После многократных предупреждений судья Миллер приказал отвести его обратно в камеру, и слушания опять были отложены. На следующий день Дэвид Миллер внес в суд официальную просьбу назначить обследование Рона на предмет установления его психической дееспособности. Одновременно он подал прошение об освобождении его от обязанностей адвоката Рона.
В своем искаженном мире Рон казался себе абсолютно нормальным. Он был оскорблен тем, что его же собственный адвокат решил подвергнуть его психиатрической экспертизе, поэтому он перестал с ним разговаривать. Моррис был сыт по горло.
Суд удовлетворил просьбу о психиатрическом обследовании, но отклонил прошение об освобождении Морриса от адвокатских обязанностей.
Две недели спустя слушания возобновили, но сразу же и закрыли. Рон казался еще более невменяемым, чем прежде. Судья Миллер приказал провести полное психиатрическое обследование.
В начале 1985 года у Хуаниты Уильямсон диагностировали рак яичников, болезнь быстро прогрессировала. Два с половиной года она жила среди постоянных слухов о том, что ее сын убил Дебби Картер, и хотела уладить это дело до своей смерти.
Хуанита очень скрупулезно относилась ко всякого рода бумагам. Десятилетиями она ежедневно вела подробный дневник. Ее деловые записи содержались в идеальном порядке; она за одну минуту могла сообщить любой клиентке точные даты пяти ее последних посещений салона и никогда ничего не выбрасывала – ни оплаченных счетов, ни аннулированных чеков, ни квитанций, ни табелей успеваемости своих детей, ни иных памятных бумаг.
Сто раз для верности сверившись со своим дневником, она еще раз убедилась, что вечером 7 декабря 1982 года Рон находился с ней дома, о чем она уже неоднократно ставила в известность полицейских. Их возражение состояло в том, что он мог легко улизнуть, быстро пробежать по переулку позади дома, совершить преступление и незаметно вернуться домой. И ни слова о мотиве. Ни слова о том, что Глен Гор солгал, когда говорил, будто видел Рона в «Каретном фонаре» в вечер убийства Дебби Картер. Все это не имеет значения, если копы уверены, что преступник у них в руках.

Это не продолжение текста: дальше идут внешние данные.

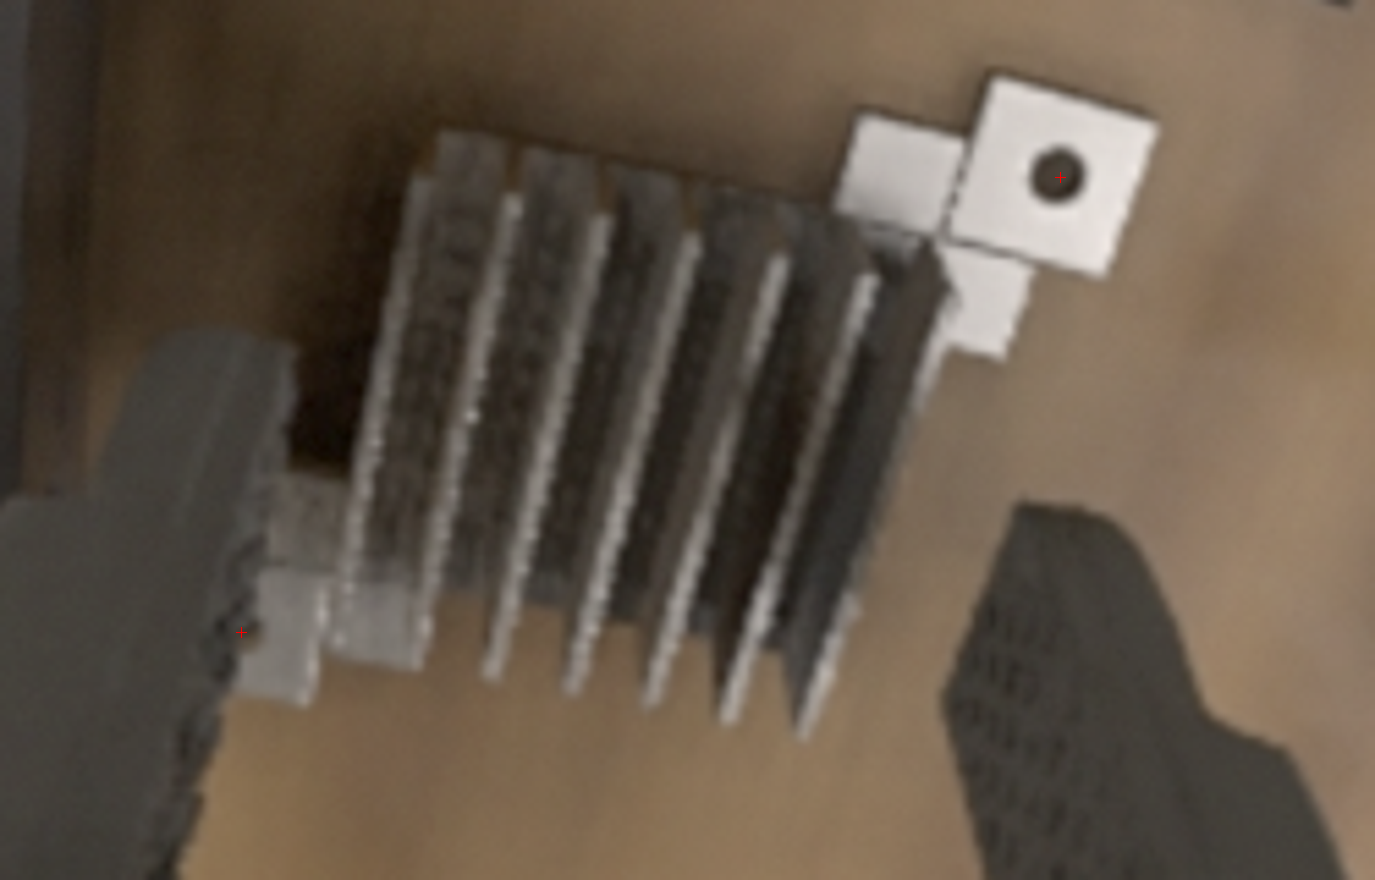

Однако полицейские знали и то, что Хуаниту Уильямсон очень уважают в городе. Она была благочестивой христианкой, хорошо известной во всех пятидесятнических церквах. К сотням клиенток своего салона красоты она относилась как к близким друзьям. Если Хуанита, оказавшись на свидетельском месте, заявит, что Ронни в ночь убийства был дома, присяжные скорее всего ей поверят. Да, возможно, у ее сына и есть проблемы, но воспитание не позволило бы ему стать убийцей.